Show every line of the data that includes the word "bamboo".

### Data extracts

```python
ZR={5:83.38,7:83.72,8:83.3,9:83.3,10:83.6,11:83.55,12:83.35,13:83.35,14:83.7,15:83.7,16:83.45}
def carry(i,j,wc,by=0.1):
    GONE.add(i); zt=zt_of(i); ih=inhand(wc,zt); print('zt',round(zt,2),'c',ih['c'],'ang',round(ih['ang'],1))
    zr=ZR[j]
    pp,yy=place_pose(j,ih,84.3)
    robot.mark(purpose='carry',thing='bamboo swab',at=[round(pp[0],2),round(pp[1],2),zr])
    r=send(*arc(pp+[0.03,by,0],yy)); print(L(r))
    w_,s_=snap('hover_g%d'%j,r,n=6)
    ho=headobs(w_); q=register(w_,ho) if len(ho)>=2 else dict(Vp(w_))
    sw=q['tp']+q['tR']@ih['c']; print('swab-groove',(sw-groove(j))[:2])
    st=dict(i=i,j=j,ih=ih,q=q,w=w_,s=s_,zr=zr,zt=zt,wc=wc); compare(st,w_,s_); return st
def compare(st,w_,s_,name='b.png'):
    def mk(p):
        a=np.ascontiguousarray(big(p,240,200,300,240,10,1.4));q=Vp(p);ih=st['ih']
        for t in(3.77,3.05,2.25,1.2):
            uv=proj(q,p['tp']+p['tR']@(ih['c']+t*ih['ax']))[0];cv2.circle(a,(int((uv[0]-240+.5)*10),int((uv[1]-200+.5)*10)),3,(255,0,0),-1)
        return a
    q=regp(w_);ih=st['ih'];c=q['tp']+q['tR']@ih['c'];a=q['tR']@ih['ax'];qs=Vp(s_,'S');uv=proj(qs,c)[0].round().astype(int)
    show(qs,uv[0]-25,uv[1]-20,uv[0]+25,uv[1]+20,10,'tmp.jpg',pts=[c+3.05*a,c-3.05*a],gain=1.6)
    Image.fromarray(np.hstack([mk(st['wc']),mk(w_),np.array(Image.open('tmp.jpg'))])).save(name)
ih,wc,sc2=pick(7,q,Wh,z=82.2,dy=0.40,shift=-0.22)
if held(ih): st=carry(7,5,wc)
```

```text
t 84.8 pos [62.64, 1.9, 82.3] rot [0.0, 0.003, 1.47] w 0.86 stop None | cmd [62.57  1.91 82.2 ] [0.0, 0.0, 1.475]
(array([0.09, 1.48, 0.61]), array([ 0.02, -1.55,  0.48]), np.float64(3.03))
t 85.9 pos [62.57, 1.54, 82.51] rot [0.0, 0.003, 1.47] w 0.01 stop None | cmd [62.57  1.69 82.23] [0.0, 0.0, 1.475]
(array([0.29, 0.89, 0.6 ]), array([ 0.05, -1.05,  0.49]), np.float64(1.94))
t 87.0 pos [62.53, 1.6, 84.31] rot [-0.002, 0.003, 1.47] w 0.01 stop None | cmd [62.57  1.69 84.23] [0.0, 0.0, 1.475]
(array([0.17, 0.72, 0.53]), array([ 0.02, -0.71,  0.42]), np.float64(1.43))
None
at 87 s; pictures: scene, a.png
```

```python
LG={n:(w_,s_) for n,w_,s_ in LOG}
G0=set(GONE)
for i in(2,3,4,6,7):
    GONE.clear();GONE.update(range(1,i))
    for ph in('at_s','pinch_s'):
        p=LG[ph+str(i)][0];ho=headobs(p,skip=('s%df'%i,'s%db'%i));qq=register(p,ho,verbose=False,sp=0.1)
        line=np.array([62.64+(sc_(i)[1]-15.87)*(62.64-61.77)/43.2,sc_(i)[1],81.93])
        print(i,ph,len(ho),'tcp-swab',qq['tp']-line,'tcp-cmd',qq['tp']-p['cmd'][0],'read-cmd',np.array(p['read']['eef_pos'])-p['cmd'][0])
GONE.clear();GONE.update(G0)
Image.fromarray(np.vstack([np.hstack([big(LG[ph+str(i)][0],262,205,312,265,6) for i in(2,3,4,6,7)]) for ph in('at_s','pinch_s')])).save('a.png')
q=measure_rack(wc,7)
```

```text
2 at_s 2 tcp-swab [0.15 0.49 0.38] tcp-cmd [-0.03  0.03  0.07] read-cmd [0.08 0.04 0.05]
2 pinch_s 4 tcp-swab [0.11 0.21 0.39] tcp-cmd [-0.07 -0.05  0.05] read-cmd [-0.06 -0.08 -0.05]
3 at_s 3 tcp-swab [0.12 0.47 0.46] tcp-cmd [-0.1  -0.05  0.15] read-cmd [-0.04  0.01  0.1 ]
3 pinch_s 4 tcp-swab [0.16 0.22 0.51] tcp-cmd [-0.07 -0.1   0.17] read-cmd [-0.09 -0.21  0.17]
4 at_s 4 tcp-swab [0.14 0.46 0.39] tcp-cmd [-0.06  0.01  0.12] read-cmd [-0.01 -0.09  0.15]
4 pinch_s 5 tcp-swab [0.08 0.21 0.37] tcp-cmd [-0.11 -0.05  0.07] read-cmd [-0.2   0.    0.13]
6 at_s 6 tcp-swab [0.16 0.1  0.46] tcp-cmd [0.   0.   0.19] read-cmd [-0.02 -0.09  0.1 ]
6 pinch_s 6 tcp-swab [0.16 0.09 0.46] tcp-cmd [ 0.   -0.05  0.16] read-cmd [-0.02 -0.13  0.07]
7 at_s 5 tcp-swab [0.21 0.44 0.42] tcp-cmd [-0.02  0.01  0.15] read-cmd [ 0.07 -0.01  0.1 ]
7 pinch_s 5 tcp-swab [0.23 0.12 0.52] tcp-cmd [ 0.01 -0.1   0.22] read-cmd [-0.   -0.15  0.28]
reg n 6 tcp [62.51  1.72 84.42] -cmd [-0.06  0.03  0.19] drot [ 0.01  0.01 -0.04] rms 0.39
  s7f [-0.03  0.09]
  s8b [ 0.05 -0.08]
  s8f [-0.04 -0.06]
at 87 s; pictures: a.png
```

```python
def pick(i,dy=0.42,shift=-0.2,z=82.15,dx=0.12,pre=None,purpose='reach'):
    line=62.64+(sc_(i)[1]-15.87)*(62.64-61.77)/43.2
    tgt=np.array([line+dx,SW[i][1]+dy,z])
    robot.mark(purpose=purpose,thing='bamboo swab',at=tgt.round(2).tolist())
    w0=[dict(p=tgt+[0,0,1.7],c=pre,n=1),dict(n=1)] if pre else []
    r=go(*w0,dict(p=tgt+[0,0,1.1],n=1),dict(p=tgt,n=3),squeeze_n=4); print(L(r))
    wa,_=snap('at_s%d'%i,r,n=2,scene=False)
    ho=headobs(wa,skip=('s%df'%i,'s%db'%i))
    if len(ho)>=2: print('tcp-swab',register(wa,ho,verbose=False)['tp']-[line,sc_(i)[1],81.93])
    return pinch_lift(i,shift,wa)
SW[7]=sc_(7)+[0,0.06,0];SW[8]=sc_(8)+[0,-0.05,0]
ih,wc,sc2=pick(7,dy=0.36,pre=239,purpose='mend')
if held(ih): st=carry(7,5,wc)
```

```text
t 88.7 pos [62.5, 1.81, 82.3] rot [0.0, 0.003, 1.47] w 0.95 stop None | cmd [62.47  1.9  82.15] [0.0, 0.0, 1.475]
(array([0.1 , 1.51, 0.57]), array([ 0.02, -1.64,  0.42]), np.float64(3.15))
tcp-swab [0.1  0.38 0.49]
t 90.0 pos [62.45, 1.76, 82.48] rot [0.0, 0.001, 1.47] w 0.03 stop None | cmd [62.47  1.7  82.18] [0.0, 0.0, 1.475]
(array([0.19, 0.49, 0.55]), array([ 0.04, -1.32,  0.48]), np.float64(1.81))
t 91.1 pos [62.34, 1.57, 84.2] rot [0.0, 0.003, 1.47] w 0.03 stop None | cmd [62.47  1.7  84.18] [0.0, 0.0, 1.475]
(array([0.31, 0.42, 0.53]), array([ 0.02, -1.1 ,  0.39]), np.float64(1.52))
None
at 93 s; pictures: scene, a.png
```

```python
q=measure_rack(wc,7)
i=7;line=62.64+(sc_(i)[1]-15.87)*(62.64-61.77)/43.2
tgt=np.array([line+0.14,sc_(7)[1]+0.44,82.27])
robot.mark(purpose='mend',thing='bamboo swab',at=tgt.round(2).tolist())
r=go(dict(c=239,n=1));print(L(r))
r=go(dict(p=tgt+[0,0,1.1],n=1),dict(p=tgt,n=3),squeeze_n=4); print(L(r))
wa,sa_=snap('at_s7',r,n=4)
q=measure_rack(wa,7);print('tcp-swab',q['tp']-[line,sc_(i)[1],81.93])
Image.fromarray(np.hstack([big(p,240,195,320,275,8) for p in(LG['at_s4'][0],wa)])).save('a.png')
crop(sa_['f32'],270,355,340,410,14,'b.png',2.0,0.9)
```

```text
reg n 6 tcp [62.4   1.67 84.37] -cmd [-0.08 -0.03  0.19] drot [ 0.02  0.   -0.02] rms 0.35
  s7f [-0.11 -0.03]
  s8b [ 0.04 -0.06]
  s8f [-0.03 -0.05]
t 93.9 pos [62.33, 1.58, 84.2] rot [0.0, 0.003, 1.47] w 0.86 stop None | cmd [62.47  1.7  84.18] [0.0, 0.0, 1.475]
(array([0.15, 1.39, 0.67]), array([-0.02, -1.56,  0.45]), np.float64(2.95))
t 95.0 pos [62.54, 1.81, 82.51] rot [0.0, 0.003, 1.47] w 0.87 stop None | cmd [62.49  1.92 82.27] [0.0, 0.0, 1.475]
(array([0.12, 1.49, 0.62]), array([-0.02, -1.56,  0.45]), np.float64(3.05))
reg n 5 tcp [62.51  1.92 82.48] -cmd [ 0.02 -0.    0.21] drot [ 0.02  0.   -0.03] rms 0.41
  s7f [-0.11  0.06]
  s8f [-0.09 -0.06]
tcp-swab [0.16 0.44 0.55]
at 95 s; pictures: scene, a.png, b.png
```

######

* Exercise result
    robot.mark(purpose='carry',thing='bamboo swab',at=[round(pp[0],2),round(pp[1],2),zr])
    robot.mark(purpose=purpose,thing='bamboo swab',at=tgt.round(2).tolist())
robot.mark(purpose='mend',thing='bamboo swab',at=tgt.round(2).tolist())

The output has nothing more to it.